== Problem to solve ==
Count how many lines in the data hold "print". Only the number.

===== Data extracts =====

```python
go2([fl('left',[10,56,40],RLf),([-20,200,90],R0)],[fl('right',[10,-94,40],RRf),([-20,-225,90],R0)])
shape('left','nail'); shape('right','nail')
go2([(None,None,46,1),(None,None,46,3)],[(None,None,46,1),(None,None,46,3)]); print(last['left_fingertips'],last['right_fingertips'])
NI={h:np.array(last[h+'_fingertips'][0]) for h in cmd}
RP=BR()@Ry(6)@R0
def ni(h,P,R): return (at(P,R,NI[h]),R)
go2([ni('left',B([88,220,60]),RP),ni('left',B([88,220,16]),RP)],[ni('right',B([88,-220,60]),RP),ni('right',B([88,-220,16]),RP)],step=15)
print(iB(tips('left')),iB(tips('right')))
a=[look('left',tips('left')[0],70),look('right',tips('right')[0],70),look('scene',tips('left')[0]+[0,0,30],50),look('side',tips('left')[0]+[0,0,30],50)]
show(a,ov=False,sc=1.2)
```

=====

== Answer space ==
2